安井 茜1寺岡 睦2京極 真2 (1日本赤十字社愛知医療センター名古屋第一病院リハビリテーション部,2吉備国際大学大学院保健科学研究科)

背景と目的
 医療現場ではチーム医療を行う中で,医療スタッフ間の価値観の相違や業務の増大から,対立がエスカレートし,医療現場の疲弊や実践の空洞化につながる場合がある.近年でも医師が頂点のヒエラルキーの存在や医療父権主義といった従来の医療モデルが深く根付いていることにより,クライエントと医療者間でも対立のエスカレーションが起こりうる.エスカレーションとは,経過に伴い状況が悪化するプロセスのことを指す.信念対立が発生すると心身の健康を損なうおそれがあり,チーム医療の機能不全や医療崩壊を招くことも指摘されていることから,本研究の目的は,医療現場に勤務する作業療法士が体験する信念対立のエスカレーションを質的に明らかにすることとした.
対象と方法
 本研究は吉備国際大学の研究倫理審査委員会の承認を受け,実施された(受理番号20-28).研究協力者に本研究の主旨を書面にて説明し,同意が得られた方を対象とした.対象は,関心相関的サンプリングを用い,医療現場に勤務する作業療法士で,信念対立のエスカレーションを約1年以内に体験した方とした.研究デザインは構造構成的質的研究法を用い,半構造化インタビューを実施した.データ分析には,Steps for Cording And Theorizationを用いた.
結果
 対象者は3名(すべて男性)であった.インタビューから47の理論記述と143個のテーマ・構成概念が得られた.信念対立の相手は,A氏が看護師と介護福祉士,B氏が精神保健福祉士,C氏が理学療法士の上司であった.対象者のテーマ・構成概念から2名以上に共通するテーマを見出し,信念対立のエスカレーションモデルを作成した.共通テーマは【】で示した.

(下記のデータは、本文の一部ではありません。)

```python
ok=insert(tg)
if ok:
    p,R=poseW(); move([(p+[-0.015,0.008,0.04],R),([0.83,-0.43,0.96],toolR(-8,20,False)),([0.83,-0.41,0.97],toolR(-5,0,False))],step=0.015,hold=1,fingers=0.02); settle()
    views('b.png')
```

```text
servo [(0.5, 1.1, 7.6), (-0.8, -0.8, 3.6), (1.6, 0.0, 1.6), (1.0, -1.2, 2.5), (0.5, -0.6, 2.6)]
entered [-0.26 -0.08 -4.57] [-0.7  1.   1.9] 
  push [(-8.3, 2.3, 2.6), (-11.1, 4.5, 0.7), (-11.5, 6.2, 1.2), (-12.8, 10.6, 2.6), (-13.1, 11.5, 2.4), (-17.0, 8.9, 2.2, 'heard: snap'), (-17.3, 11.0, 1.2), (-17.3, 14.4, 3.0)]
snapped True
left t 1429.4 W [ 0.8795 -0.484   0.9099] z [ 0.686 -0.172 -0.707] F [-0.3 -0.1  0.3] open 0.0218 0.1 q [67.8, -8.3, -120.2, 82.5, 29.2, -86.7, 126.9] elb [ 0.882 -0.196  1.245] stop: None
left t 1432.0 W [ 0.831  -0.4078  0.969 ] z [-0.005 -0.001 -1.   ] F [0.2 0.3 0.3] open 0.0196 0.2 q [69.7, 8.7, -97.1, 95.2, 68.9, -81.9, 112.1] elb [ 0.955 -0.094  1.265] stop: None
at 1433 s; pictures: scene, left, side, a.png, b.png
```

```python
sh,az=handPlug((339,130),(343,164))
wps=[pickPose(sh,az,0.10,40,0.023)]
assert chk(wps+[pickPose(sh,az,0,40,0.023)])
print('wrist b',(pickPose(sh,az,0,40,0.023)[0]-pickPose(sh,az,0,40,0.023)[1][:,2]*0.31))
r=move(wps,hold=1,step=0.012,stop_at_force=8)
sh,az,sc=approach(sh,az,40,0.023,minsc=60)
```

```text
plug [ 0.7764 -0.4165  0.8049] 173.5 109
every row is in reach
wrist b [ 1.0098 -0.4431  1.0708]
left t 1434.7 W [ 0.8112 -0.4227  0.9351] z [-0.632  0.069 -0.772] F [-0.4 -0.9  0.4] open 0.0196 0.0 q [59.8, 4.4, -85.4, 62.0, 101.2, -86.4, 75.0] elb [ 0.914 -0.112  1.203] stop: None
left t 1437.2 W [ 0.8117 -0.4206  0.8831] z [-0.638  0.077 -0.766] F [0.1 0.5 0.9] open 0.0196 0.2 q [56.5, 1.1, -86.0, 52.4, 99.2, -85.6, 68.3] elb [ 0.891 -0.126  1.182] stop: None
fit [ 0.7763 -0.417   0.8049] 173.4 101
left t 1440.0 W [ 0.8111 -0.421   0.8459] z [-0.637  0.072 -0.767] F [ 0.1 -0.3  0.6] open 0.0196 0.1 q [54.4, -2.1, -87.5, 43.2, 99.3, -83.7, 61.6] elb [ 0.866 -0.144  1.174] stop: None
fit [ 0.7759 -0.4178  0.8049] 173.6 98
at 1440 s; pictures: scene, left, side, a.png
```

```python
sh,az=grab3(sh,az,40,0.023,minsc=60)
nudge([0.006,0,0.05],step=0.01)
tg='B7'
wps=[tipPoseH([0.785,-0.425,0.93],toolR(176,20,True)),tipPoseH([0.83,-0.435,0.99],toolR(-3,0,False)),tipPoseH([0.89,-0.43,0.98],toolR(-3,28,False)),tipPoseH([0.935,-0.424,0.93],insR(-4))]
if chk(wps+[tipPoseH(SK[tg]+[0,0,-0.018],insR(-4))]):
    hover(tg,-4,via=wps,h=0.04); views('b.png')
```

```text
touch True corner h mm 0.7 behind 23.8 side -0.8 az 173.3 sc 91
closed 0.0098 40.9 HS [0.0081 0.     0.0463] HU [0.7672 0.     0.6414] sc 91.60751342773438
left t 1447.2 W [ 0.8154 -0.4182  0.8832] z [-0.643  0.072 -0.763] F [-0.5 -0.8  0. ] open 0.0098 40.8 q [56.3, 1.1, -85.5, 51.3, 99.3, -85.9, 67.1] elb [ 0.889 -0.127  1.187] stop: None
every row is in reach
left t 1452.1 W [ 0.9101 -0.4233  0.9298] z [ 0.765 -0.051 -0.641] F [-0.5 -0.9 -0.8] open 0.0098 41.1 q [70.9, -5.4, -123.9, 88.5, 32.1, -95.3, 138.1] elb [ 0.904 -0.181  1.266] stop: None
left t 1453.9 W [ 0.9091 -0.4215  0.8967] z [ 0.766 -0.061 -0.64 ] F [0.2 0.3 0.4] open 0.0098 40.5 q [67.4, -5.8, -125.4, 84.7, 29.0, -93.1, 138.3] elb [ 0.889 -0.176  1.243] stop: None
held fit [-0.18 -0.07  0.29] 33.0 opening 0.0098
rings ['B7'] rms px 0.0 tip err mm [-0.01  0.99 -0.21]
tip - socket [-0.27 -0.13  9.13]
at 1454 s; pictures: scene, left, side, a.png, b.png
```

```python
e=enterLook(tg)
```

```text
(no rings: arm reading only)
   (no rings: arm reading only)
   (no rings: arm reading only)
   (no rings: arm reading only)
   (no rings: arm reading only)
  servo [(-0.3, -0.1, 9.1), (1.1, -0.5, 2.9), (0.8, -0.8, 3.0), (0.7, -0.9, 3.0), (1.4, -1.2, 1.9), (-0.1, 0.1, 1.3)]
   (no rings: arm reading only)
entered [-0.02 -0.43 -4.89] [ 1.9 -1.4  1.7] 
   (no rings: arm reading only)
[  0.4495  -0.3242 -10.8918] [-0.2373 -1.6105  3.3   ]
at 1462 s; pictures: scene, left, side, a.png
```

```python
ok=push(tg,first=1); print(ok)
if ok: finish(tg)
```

 対象者の信念対立のエスカレーションは,他職種との【権力による信念対立】であった.作業療法士は【不平等な権力構造】のもとで,【信念対立の気配の察知】をしながらも【歩み寄りへの期待】を持ち合わせていたが,【役割や専門性の曖昧さによる衝突】を繰り返すことで【不信感の増強】した状態となり,【決定的な価値観の相違の痛感】に至った.その後,双方の【敵視や反発】,【不条理な権力の行使】により【失望や落胆】を体験し,【満身創痍】や【休職や退職の決意】へと至った.その中心的構造には【確信構造の強化】があった.さらに,エスカレーションを加速させる要因として,【次の問題を生み出す問題解決行動】,【対処法が持つ加害性に対する無自覚】,【周囲からの孤立】,【対処法による問題への加担】がみられた.
考察
 本研究で明らかになった知見は,確信構造の強化のグレード,問題解決行動の失敗,他職種との権力による信念対立のエスカレーションであった.作業療法士が体験する信念対立のエスカレーションの中心的構造には【確信構造の強化】があった.メタ認知を用いて【確信構造の強化】を認識することが信念対立のエスカレーションの対策に有効だと考えられる.
 次に,対象者は信念対立を解決しようと努力するが,解決行動が実を結ばず,共に問題を大きくしていった.信念対立のエスカレーションの状態では,第三者介入が必要であると考えられるが,不適切な信念対立の対処により信念対立のエスカレーションが加速するということが明らかになった.
 また対象者は,他職種との【権力による信念対立】を体験していた.信念対立がエスカレートすると【満身創痍】となり,【休職や退職の決意】に至るという見通しを持つことが大切である.信念対立のエスカレーションを加速させないためには,高度なコミュニケーション能力が必要であると考えられる.